Please do add a picture of how it is seen under normal microscope.
we have been trying to standardize the procedure for a while and have not been succesful.
Dear Sreejith Nair,
from your personal profile I found you're MSc - Student - School of Science, GU; Zoology Department ( unfortunately lacking your city and country?) so I do not know about the possibility of your guaranteed and free access to Google searching database or at least Google.Scholar or PubMed.
I would like to ask honestly - also for further viewers of your question - for your including in this thread as a short reply or by editing your question about the method of AO-staining you tried to use and to standardize (you wrote: "...picture of how it is seen under normal microscope.... guessing you therefore use bright field microscopy but not sure about, because an other possibility is/would be fluorescence microscopy and / or the use e. g. of Giemsa stain instead of AO.).
You only want to observe [only the morphology of the ] nuclei (in "binucleated" PBL-cells)... or viability/non-viability of cells too?
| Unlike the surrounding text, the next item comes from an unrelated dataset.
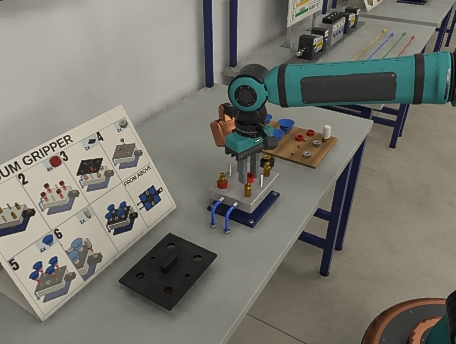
There are some (different) recipes for that task and maybe there is some trick to get optimal and reliable results.
Best of luck W.M.
Dear Mr. Wolfgang H. Muss,
Thank you for the reply. we intend to observe it under the fluorescence microscope too however since the lab with the facility is not the place where we work we wanted to know how it looks under normal brightfield microscope so that we can be sure that we have managed to standardize the staining procedure and are able to get the cells stained.
We only wish to observe the binucleated cells.
We tried staining with A.O however we are not able to get very good results with the same.
I am in India in Ahmedabad city in Gujarat.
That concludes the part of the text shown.